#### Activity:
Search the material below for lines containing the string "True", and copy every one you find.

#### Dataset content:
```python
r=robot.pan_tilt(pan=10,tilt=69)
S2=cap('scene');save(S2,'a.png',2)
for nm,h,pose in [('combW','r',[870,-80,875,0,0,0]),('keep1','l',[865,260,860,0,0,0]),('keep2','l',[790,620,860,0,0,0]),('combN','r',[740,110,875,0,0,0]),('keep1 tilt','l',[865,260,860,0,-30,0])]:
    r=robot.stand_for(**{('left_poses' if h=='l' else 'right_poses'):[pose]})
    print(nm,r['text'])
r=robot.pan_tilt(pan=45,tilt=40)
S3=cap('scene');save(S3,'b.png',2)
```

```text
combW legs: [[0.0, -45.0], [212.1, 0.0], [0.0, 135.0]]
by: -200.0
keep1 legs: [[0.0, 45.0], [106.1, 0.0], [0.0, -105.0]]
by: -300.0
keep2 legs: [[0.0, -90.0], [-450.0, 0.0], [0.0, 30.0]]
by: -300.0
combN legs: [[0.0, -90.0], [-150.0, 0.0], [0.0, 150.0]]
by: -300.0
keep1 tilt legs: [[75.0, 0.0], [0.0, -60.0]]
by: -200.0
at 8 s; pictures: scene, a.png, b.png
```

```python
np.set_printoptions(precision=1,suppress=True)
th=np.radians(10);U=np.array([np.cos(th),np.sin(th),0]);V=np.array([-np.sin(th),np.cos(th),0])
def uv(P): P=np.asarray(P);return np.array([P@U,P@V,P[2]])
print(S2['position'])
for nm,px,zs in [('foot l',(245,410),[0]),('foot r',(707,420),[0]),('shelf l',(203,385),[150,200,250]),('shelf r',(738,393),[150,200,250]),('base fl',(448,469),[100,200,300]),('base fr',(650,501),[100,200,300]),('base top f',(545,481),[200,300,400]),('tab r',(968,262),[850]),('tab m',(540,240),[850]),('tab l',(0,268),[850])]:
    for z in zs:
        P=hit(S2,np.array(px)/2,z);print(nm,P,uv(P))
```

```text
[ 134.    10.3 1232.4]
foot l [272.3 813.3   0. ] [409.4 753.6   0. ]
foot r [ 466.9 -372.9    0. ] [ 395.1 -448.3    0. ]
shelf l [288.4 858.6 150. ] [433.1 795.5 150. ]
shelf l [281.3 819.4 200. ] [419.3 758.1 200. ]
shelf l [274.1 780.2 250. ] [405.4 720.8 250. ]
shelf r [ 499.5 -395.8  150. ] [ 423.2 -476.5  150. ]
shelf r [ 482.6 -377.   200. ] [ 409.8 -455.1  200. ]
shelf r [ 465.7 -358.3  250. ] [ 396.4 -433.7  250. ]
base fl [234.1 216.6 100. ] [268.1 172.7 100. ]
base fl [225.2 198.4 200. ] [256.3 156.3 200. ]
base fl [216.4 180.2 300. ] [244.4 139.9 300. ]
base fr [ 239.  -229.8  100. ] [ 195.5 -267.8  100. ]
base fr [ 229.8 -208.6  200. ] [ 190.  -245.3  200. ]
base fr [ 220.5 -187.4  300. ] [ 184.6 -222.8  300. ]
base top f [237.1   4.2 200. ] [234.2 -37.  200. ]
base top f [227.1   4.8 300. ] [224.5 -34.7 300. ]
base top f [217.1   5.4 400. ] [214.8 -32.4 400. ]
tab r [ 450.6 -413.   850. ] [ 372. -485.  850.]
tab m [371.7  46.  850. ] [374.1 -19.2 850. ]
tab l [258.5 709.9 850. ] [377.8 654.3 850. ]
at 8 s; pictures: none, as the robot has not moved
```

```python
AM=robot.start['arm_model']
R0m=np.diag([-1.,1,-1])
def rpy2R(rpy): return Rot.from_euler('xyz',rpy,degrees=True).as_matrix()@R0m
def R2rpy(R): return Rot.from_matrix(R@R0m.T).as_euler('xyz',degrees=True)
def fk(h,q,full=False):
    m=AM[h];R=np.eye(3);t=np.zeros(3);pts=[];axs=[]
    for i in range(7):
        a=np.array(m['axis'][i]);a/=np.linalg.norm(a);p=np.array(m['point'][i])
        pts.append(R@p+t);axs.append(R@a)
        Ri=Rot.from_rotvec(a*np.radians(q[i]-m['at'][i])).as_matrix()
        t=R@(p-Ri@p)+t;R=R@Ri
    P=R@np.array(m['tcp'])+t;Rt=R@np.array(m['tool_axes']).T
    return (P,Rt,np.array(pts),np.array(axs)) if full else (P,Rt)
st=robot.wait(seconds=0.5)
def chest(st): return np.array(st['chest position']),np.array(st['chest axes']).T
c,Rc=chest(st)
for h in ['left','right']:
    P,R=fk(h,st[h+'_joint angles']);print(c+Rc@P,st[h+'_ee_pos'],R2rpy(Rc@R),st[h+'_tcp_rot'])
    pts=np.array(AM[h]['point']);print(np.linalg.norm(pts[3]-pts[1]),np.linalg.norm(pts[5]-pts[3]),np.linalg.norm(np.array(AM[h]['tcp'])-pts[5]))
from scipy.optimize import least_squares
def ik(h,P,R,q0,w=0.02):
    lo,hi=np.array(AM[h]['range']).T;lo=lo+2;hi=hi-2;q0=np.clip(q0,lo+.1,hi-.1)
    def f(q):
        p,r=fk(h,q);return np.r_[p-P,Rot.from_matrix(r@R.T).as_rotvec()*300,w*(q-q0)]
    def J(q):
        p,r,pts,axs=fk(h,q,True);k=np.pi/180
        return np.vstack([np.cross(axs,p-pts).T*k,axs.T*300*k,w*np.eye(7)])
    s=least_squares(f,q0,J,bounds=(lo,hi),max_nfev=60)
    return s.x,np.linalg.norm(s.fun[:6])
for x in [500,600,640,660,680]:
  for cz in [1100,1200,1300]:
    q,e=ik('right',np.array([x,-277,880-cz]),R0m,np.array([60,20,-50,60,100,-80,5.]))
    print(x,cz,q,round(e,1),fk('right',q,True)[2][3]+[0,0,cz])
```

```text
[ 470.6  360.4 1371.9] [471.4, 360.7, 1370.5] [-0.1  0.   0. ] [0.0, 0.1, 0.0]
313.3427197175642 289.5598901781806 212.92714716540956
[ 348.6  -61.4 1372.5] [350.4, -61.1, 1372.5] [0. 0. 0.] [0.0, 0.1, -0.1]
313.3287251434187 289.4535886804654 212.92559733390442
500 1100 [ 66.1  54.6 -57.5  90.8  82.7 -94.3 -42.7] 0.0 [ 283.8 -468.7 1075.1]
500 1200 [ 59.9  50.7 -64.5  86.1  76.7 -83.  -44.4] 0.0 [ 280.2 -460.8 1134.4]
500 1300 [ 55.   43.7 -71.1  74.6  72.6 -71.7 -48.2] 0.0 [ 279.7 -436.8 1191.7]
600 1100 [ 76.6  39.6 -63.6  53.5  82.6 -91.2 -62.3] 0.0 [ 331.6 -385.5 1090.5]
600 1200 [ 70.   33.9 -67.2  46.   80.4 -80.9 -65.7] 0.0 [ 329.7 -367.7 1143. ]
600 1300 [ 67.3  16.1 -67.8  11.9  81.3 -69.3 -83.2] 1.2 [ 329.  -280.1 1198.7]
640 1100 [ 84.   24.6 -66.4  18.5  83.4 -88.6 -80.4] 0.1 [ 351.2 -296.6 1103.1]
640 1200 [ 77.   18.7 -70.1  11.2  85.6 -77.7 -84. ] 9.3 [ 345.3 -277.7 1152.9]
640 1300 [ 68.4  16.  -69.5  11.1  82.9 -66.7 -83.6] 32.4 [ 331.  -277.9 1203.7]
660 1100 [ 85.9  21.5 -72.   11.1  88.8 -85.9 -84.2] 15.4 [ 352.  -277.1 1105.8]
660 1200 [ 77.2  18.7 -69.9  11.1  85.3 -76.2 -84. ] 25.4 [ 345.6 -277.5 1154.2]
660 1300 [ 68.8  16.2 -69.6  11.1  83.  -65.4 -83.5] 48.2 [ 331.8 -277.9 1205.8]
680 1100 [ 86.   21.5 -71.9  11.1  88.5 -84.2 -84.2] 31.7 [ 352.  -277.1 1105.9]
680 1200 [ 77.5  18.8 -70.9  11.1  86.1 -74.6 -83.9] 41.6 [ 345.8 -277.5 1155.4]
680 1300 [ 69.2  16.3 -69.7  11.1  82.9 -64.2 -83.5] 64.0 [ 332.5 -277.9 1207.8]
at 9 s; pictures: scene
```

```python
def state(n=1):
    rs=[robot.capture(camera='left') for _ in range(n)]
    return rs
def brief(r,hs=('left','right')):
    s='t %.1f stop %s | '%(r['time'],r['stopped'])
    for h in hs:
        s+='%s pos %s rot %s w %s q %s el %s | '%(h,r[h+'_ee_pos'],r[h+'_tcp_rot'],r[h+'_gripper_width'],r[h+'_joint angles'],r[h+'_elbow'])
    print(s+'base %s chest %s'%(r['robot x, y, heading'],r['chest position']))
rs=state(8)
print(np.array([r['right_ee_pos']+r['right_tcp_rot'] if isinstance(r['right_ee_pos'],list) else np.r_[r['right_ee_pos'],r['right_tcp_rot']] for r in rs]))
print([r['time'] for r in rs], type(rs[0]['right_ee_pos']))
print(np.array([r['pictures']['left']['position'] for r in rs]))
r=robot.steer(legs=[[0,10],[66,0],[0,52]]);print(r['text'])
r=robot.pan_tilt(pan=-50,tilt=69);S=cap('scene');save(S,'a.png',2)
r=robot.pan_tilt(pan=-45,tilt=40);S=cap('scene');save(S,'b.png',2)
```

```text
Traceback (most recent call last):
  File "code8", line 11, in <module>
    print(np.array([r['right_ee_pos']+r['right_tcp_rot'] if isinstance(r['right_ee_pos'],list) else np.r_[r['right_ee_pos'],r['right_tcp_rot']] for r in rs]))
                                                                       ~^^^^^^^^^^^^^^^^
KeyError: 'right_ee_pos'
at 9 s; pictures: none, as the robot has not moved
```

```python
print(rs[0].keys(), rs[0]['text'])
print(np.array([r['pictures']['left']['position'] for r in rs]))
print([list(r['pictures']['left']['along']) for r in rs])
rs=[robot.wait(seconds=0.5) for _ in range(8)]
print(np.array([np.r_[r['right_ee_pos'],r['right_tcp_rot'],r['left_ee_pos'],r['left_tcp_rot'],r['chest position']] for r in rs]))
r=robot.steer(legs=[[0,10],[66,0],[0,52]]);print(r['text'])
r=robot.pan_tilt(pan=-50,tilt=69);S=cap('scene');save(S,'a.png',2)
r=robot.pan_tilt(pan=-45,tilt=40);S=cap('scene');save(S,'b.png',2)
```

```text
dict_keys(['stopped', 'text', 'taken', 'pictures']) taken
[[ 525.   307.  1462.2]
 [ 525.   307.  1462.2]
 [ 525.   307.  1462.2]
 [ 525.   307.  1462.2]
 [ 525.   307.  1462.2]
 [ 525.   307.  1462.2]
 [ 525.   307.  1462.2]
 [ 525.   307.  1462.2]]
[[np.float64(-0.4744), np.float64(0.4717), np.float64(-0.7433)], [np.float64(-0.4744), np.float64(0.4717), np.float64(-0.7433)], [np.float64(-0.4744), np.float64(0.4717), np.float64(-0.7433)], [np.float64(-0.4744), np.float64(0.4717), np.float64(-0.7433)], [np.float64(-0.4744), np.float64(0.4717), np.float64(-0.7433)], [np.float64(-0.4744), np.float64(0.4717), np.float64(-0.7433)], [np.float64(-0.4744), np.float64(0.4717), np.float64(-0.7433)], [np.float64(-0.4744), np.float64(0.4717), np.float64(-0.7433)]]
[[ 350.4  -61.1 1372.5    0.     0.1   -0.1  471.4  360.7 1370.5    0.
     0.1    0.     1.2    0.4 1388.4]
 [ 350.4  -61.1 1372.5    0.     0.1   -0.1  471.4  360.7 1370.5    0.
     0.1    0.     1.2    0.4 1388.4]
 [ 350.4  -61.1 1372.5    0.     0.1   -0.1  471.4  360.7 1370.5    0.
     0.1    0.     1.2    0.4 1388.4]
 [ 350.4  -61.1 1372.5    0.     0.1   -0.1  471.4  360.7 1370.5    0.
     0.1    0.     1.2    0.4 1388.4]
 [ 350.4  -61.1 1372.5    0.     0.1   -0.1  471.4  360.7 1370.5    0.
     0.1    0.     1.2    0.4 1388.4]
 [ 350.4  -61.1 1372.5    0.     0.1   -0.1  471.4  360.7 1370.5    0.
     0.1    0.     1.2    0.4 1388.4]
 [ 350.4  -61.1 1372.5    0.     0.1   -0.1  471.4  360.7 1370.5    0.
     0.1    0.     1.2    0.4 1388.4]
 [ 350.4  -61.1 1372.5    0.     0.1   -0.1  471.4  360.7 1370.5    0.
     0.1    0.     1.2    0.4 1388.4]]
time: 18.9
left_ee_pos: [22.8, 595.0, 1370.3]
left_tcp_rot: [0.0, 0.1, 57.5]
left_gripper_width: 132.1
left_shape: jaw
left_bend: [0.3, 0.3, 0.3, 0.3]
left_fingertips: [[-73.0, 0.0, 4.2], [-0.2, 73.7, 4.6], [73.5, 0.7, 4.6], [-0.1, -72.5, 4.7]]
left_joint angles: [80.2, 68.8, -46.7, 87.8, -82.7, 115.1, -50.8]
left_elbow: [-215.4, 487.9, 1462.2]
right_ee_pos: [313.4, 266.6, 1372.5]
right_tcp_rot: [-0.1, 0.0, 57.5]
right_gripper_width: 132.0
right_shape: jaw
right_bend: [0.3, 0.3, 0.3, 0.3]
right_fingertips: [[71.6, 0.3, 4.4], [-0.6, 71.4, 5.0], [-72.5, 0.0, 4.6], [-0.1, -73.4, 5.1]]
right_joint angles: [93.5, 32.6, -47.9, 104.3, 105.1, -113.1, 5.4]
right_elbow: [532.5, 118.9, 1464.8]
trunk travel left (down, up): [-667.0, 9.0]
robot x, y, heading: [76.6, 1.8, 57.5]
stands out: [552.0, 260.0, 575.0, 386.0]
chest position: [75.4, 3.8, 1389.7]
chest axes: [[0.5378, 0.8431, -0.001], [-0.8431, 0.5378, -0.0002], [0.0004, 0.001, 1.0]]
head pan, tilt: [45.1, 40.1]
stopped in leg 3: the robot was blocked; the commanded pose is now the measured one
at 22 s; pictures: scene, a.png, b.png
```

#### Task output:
np.set_printoptions(precision=1,suppress=True)
def rpy2R(rpy): return Rot.from_euler('xyz',rpy,degrees=True).as_matrix()@R0m
def R2rpy(R): return Rot.from_matrix(R@R0m.T).as_euler('xyz',degrees=True)
        p,r,pts,axs=fk(h,q,True);k=np.pi/180
    print(x,cz,q,round(e,1),fk('right',q,True)[2][3]+[0,0,cz])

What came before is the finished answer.